Gutfreund e Renn riportano, ad esempio, una citazione dalle Note di Einstein sulla relatività ristretta: “Nel mio caso – scrisse Einstein nel ’46 – il tipo di ragionamento critico necessario per scoprire questo fatto essenziale fu favorito in maniera decisiva soprattutto dalla lettura degli scritti filosofici di David Hume ed Ernst Mach”. Insomma, l’oramai anziano scienziato dai capelli bianchi sparati a raggiera, divenuto addirittura icona da t-shirt come Che Guevara e Maradona, per rivoluzionare la fisica trae spunto dalla speculazione filosofica sull’esistenza e sull’essere. Come spiegano nell’introduzione gli autori: “Lo scienziato non cita nemmeno gli articoli pionieristici sui quanti di luce, sul moto browniano e sulla relatività ristretta: scritti nel 1905, il suo «anno memorabile», rappresentano la sua rivoluzione copernicana e sono ormai pilastri della fisica moderna (…) Esamina invece l’origine di quei risultati, i suoi processi cognitivi e la ricerca di nuovi principi.
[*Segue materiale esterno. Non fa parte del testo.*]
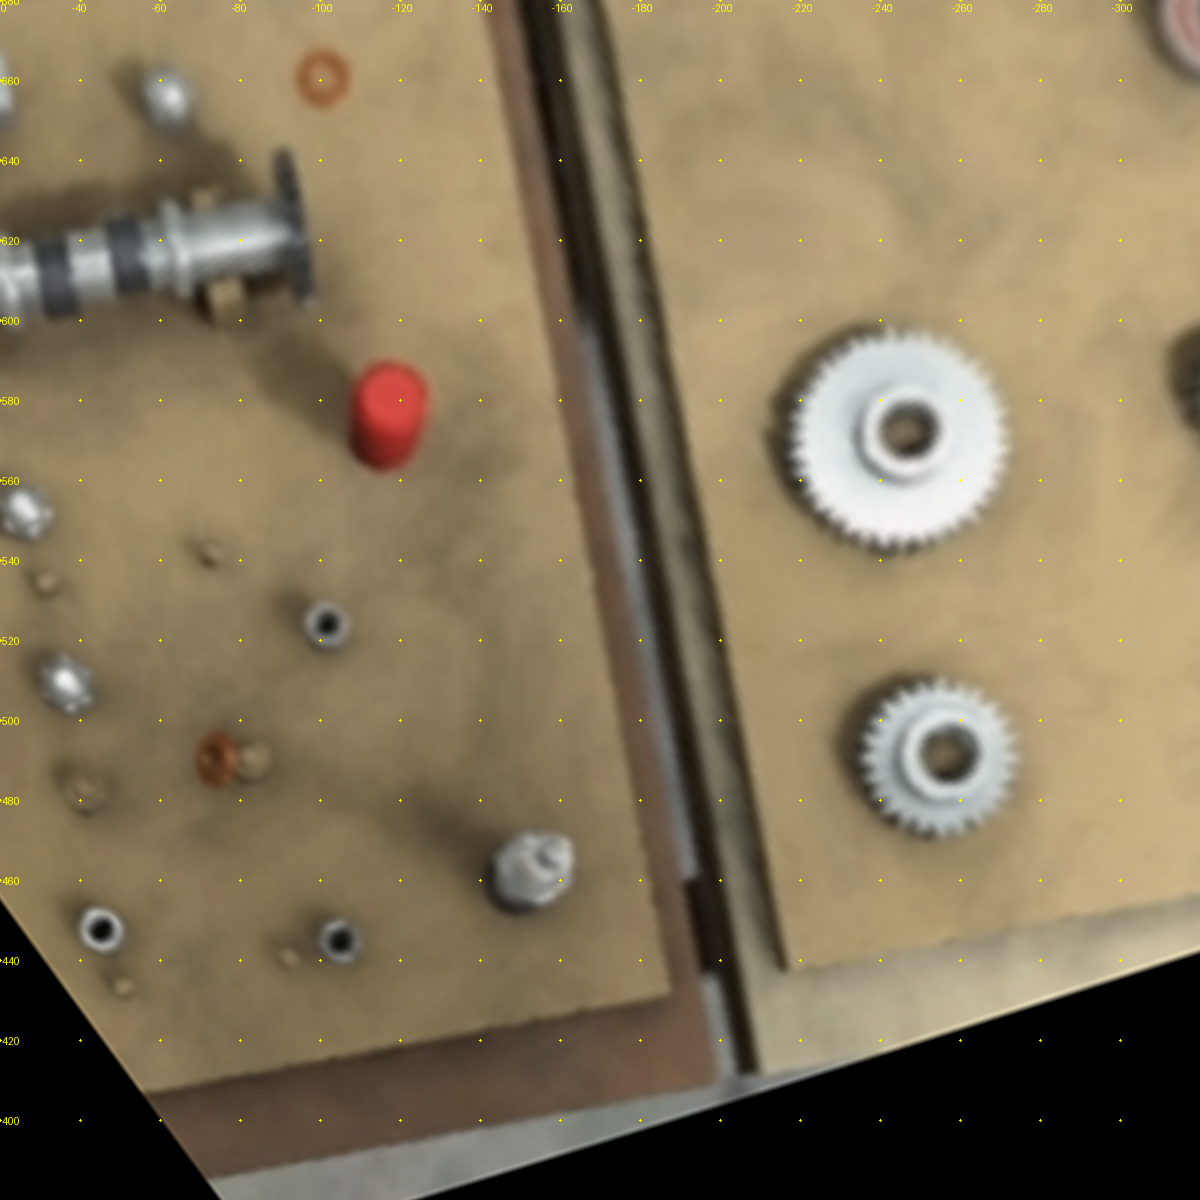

Nell’autobiografia non include neanche la formulazione definitiva della relatività generale, cui giunse nel novembre del 1915, ricordata cento anni dopo come un’altra grande rivoluzione. Oggi su questa teoria si basa la cosmologia moderna e, quindi, la nostra concezione dell’universo”.
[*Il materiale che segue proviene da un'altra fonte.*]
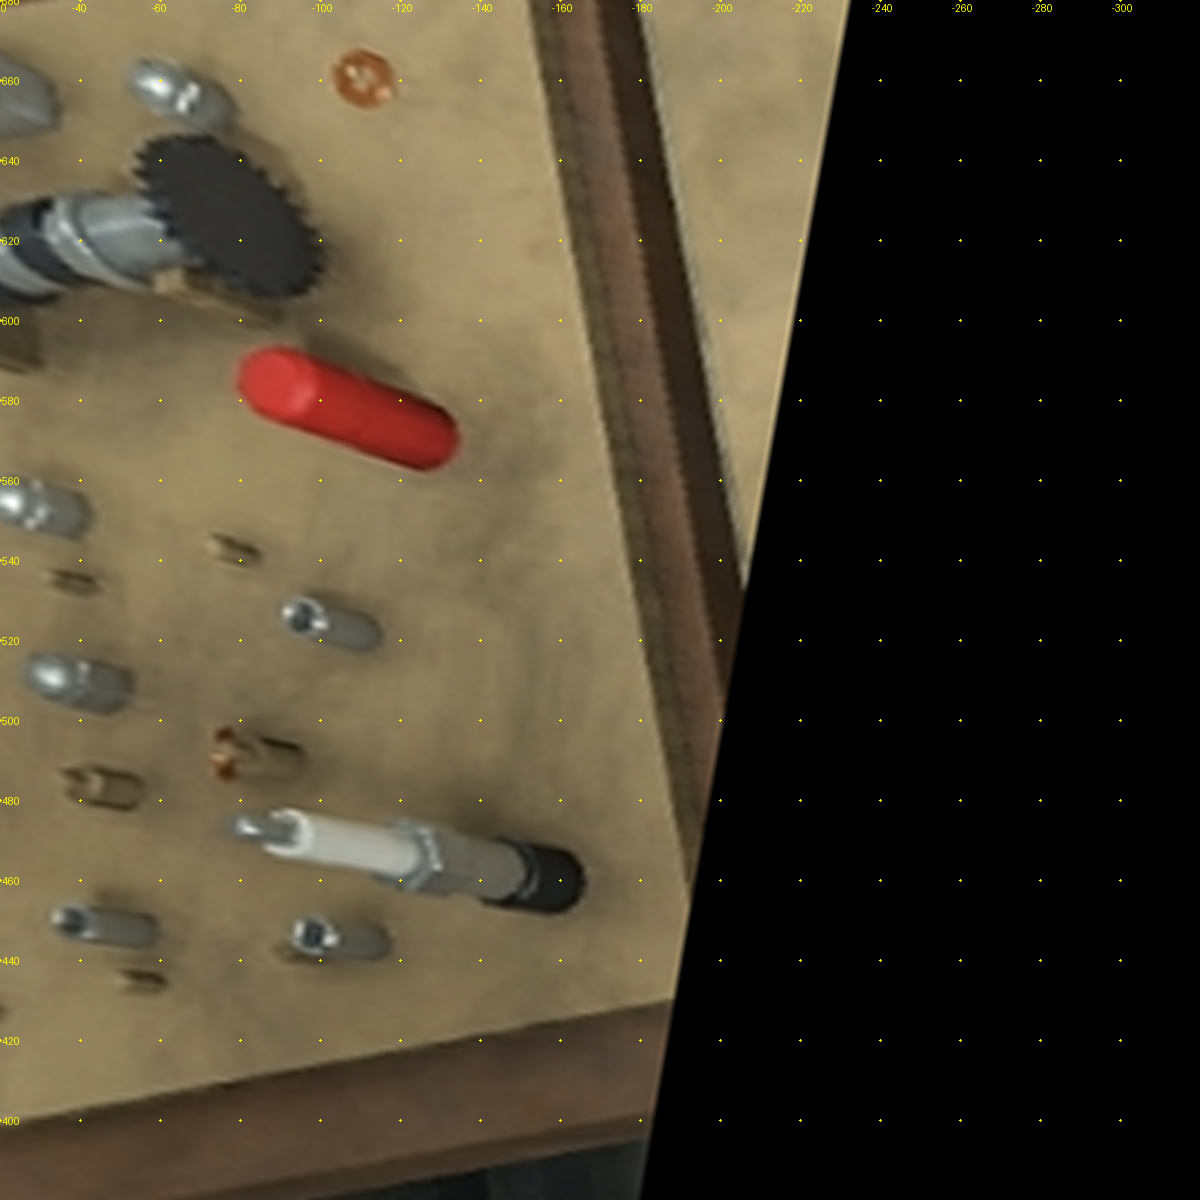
Insomma, Einstein che si confessa vicino alla morte non è, perdonateci l’accostamento peregrino, l’autocelebrazione dell’assoluto ma l’osservazione ampia del relativo. “Un tema dominante è forse la ricerca della libertà e dell’armonia, condivisa con la grande comunità degli esseri umani che aspirano a verità eterne, che saranno sempre mutevoli”, ricordano Gutfreund e Renn delineando da un lato l’idealismo einsteniano a tutto tondo (ci arriviamo tra un attimo) nonché la trasformazione continua della materia scientifica, l’improvvisa clamorosa certezza che ha bisogno di rigenerazione attraverso il dubbio e la verifica. Einstein tra l’altro, è spiegato nel saggio, inquadrava questa sua mansione, questo suo ruolo di innovatore della fisica come responsabile del salvataggio del pianeta Terra.
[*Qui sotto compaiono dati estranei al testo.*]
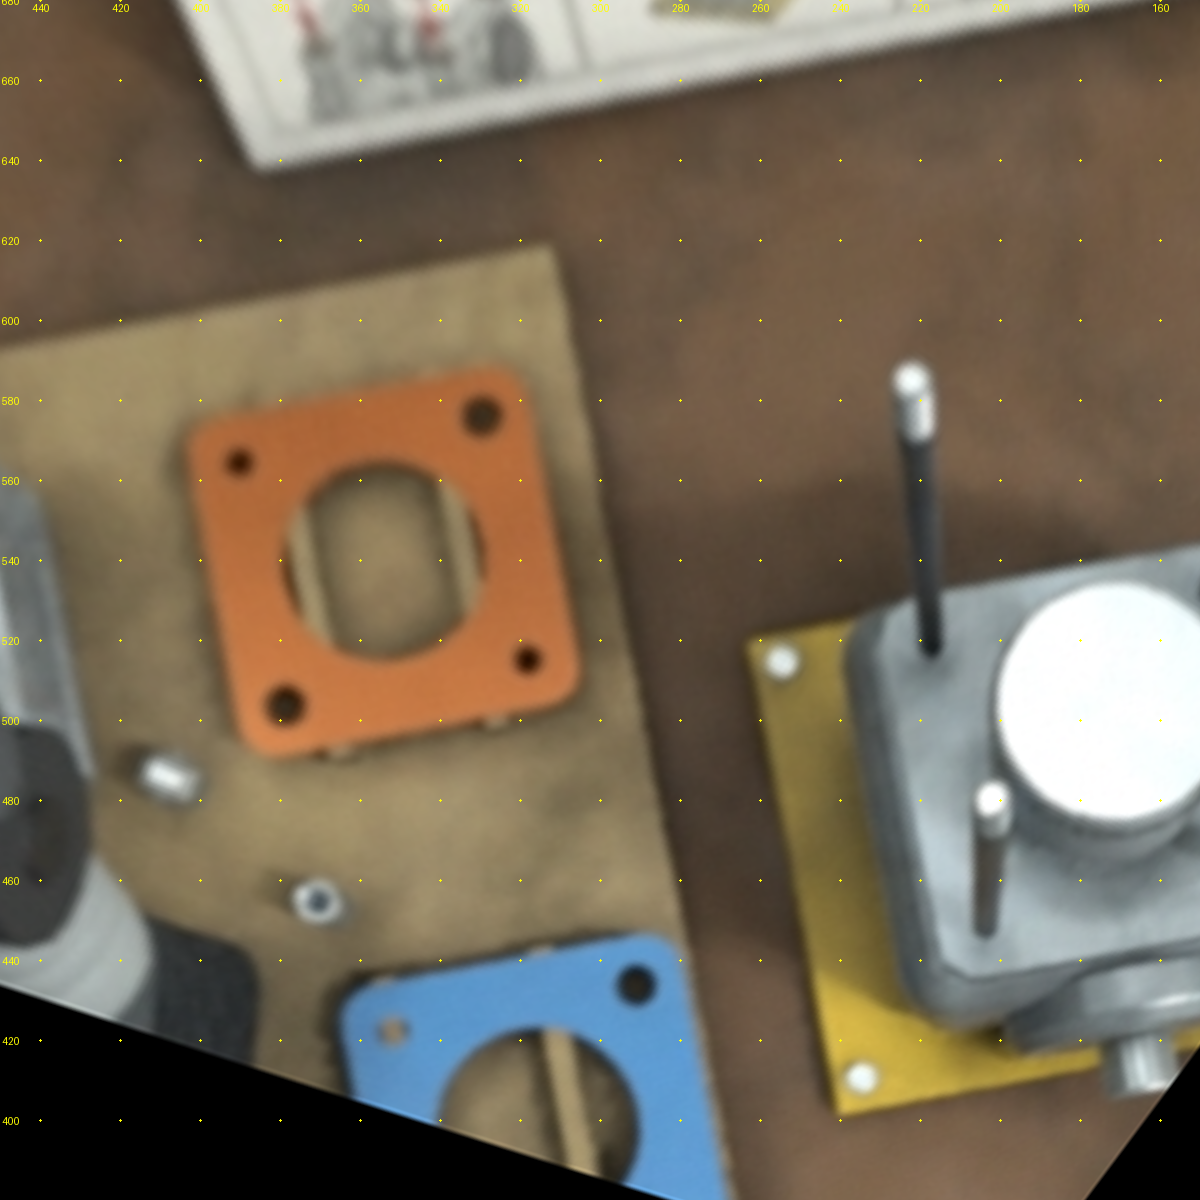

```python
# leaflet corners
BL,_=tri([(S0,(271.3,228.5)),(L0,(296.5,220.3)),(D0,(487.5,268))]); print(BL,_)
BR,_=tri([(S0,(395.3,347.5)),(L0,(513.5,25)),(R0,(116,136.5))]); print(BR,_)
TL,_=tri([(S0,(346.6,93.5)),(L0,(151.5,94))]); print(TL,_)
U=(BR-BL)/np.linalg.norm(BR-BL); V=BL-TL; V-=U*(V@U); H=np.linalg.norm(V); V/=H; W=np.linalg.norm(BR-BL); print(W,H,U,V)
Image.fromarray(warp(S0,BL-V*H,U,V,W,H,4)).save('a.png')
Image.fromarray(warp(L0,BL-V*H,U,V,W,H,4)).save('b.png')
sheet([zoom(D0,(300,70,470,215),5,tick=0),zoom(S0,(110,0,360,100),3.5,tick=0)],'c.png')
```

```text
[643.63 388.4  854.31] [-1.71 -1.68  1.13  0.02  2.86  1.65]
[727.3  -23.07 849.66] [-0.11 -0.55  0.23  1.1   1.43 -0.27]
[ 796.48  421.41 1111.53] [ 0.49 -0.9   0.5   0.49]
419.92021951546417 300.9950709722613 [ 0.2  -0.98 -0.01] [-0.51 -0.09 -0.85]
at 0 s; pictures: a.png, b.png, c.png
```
Si ritorna spesso in questo libro su come Einstein si fece promotore dell’anelito ad una pace mondiale. O meglio: di un governo mondiale, di un “federalismo (modellato su quello degli Stati Uniti ndr) esteso a tutto il globo” per frenare le scintille distruttive alla Stranamore. Per Einstein non erano sufficienti nemmeno le Nazione Unite in merito all’energia nucleare, ma la soluzione necessitava, alla luce dell’oggi in maniera fanciullescamente utopistica, il controllo di un ente internazionale senza interessi in materia. Pur non avendo attivamente partecipato al Progetto Manhattan, i cui membri non erano neanche autorizzati a parlarne con lui, il collegamento tra lui e la nascita dell’era atomica “lo tormentò per il resto della vita”. E ancora un altro paio di posizioni politiche che emergono in Einstein secondo Einstein e rendono le sue Note autobiografiche un corollario totalizzante del sapere e dell’essere oltre le equazioni. L’ideatore della teoria della relatività generale – Nobel per la Fisica nel 1921 – fu attivissimo contro la discriminazione razziale negli Usa, come appoggiò la colonializzazione della Palestina da parte della popolazione ebraica sopravvissuta all’Olocausto, anche se non fu mai favorevole alla creazione materiale di uno stato d’Israele (anche qui, piuttosto fanciullescamente utopistica). Ne emerge un Einstein idealista che ha pure un rapporto intenso e passa diverse parti della sua vita in Italia, tra cui la fuga dalla ditta di elettrotecnica di suo padre e suo zio, come, udite udite, la bocciatura per l’ammissione ad Ingegneria a Milano.